The ancients used a simple device for keeping track of the proper names of the hours and days in relation to the planet gods. They used a seven-sided figure, with each vertex marked with a planet’s name in the proper order. Archaeologists found one of these wheels drawn as graffiti on a wall when they excavated Pompeii. It looks something like this:
Even after Constantine’s edict about Sunday, it took another generation or two for the seven-day week to catch on throughout the empire. The 24-hour system took longer, having to wait until the invention of the mechanical clock in the Middle Ages by monks anxious to observe with precision their canonical hours. Before this, people marked the passage of time during the night by using the stars and during the day either by eyeballing the sun or by listening to public announcements of the time. For instance, the Roman military had callers watching the position of the sun to announce the changing of the guard at the third hour of the morning (tertia hora), at the sixth of midday (sexta hora), and at the ninth of the afternoon (notia hora). In another example, Saxons in Britain divided their days according to the ocean’s tides--’morningtide’, ‘noontide’, and ‘eveningtide’. Saxons also gave us the English word day, which comes not from the Latin dies but the word in Saxon for ‘to burn’, during the hot days of summer. Hour is from Latin and Greek words meaning ‘season’. Originally it referred to the fact that the length of the daylight period varies according to the season.
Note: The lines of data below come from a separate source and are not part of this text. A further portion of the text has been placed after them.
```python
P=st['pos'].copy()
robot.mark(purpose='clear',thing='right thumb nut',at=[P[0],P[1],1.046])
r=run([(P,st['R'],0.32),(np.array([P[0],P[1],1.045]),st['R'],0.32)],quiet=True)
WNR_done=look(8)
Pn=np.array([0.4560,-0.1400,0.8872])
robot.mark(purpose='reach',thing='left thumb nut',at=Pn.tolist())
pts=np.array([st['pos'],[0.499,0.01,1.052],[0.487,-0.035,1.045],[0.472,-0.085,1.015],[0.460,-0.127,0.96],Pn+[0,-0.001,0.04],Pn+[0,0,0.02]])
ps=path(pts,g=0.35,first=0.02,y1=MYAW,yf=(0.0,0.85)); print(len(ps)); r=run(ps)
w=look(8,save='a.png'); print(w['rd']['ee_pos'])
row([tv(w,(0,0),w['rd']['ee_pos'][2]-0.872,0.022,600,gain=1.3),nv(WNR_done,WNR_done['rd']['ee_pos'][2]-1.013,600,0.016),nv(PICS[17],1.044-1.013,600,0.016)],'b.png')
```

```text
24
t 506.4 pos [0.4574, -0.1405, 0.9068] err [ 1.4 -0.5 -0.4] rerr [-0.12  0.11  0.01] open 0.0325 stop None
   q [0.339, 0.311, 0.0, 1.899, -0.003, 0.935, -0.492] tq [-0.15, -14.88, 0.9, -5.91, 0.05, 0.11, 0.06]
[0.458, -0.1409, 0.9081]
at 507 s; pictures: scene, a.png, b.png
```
> The second important calendar change introduced by Constantine was when to celebrate Easter, a matter not as easily resolved as the question of Sunday. The holiest day for Christians, Easter’s worship is complicated by the fact that Christ’s resurrection occurred during the Jewish Passover, which is dated according to the phases of the moon in the Jewish calendar. This means that the date for Passover--and Easter--drifts against the solar calendar, changing year to year. For early Christians this was a conundrum because they lacked the detailed astronomical know-how required to synchronize precisely the moon’s phases with the solar year.
This hardly stopped Christian time reckoners from trying. Indeed, even as science and knowledge from the ancient era began to fall away in these latter days, the question of when to celebrate Easter remained one of the few areas where scientific inquiry would survive during the great darkness to come. But this was still in the future. For Constantine the issue was not so much how to determine the date for Easter, but how to get the various factions of Christianity to agree to celebrate the Resurrection on the same day, even if technically this date was not exact. Politically this was crucial to establishing one state religion, with one set of rules.
The Easter question came to a head in what is today a quiet Turkish village famous as a lakeside respite for Turks weary of chaotic Istanbul, some 80 miles away. Known as Iznik, this village 1,700 years ago was a prosperous Hellenistic city called Nicaea, Greek for ‘victory’. This name appealed to Constantine, who styled himself ‘Constantinus Victor’. One historian writes, ‘The beautiful town lay on an eminence in the midst of a well-wooded flower-embellished country, with the clear bright waters of the Ascanian Lake at its foot.’ Says another, ‘The bright green of the chestnut woods in early summer stood out in the foreground; in the distance the snow-capped Olympus towered over its mountain ranges.’ It was here in 325 that Constantine convened the first major Christian council, which made the first concerted effort to solve the Easter problem and to come up with a unified date for its celebration.